WNV is a flavivirus of considerable medical importance. Intercellular transduction of antiviral signal in response to flaviviruses in vertebrates primarily relies upon production of IFN-a/b. However, recent findings indicated that extracellular vesicles (EVs) can also be involved in cell-to-cell transfer of antiviral signals. Here we applied systems biology approach to elucidate the role of EVs in WNV infection.
EVs were isolated from culture fluids of A549 cells infected with WNV or mock-infected and were shown to have characteristics of exosomes. They were free of infectious viral particles and were shown to be capable of transferring their RNA content into bystander cells. RNA-Seq analysis of A549 cells treated with EVs produced by WNV-infected cells revealed differential expression of 664 genes. GO analysis demonstrated that this set of genes is enriched in GO terms associated with antiviral response and miRNA-dependent regulations, indicating that EVs produced upon WNV-infection induce antiviral response in bystander cells and suggested the link between antiviral response and miRNAs.

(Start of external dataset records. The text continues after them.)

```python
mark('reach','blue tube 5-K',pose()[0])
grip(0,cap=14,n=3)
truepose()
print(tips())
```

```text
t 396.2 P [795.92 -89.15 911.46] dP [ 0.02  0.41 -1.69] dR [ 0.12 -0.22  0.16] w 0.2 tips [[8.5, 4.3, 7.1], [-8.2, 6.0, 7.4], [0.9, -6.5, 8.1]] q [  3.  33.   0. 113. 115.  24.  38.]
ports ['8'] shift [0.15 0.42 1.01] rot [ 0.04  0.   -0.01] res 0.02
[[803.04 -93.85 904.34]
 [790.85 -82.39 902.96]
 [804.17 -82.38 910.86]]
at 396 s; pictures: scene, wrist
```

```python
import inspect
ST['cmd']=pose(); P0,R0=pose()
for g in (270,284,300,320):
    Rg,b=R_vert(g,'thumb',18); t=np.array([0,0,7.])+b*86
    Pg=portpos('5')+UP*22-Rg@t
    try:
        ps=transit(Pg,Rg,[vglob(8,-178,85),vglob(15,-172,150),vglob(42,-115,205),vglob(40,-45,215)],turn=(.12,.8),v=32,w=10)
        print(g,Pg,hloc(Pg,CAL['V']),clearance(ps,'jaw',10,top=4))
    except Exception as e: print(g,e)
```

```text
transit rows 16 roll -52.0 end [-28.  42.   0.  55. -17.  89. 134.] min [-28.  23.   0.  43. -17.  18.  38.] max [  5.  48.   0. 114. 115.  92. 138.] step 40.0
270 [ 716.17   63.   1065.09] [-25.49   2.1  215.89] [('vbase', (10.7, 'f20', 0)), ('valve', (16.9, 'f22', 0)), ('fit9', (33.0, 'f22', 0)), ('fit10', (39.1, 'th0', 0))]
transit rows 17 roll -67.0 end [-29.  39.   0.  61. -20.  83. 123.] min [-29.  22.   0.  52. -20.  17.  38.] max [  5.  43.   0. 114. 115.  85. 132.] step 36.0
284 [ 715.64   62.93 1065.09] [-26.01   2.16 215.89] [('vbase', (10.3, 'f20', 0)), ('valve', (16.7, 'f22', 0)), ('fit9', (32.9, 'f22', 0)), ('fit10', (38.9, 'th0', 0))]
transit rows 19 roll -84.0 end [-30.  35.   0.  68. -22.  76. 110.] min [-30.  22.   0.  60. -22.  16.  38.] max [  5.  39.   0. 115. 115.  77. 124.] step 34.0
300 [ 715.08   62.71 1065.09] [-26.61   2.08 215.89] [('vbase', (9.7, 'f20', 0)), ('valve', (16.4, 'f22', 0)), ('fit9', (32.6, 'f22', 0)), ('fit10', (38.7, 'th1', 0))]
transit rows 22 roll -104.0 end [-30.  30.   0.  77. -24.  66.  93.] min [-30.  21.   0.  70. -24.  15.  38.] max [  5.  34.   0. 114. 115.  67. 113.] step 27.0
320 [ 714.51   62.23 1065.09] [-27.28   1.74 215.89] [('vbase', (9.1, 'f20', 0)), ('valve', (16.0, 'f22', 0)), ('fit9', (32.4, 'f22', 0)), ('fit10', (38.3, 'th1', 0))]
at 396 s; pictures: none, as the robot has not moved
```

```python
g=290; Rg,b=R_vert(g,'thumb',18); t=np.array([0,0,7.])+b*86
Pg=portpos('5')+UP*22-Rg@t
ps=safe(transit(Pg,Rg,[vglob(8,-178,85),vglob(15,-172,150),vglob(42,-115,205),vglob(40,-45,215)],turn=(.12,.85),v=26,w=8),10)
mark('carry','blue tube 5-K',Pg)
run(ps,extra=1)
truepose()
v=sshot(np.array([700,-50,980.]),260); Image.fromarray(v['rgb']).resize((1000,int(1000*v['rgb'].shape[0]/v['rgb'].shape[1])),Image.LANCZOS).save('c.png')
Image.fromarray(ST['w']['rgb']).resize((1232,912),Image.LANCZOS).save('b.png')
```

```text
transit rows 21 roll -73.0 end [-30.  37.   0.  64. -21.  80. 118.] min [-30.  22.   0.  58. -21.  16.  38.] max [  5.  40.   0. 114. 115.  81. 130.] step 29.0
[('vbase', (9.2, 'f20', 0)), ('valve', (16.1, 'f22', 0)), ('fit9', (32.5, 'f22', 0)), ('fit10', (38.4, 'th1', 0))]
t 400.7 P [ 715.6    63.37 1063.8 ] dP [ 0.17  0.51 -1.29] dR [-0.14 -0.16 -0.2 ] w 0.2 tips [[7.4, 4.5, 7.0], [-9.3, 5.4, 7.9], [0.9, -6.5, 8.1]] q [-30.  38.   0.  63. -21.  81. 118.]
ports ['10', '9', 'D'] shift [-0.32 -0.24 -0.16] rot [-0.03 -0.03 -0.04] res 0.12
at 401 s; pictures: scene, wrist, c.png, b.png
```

To determine the RNA content of EVs, we performed RNA-Seq analysis of small RNAs isolated from EVs produced by WNV-infected and mock-infected cells. We found that infection significantly alters the level of 47 mature miRNAs, 38 pre-miRNAs and 35 sncRNAs in EVs. To analyse the role of differentially expressed miRNAs in regulation of antiviral genes in EV-treated cells we first reconstructed the network of direct interactions between identified differentially expressed genes using Metacore software. Then the list of validated targets for miRNAs enriched in EVs cells was obtained from Mirwalk database and aligned to the network. We found a significant overlap between the network activated in cells treated with EVs and network of miRNA targets, which indicates that miRNAs incorporated into EVs upon WNV infection can trigger antiviral response in recipient cells and thus contribute to transduction of antiviral signal.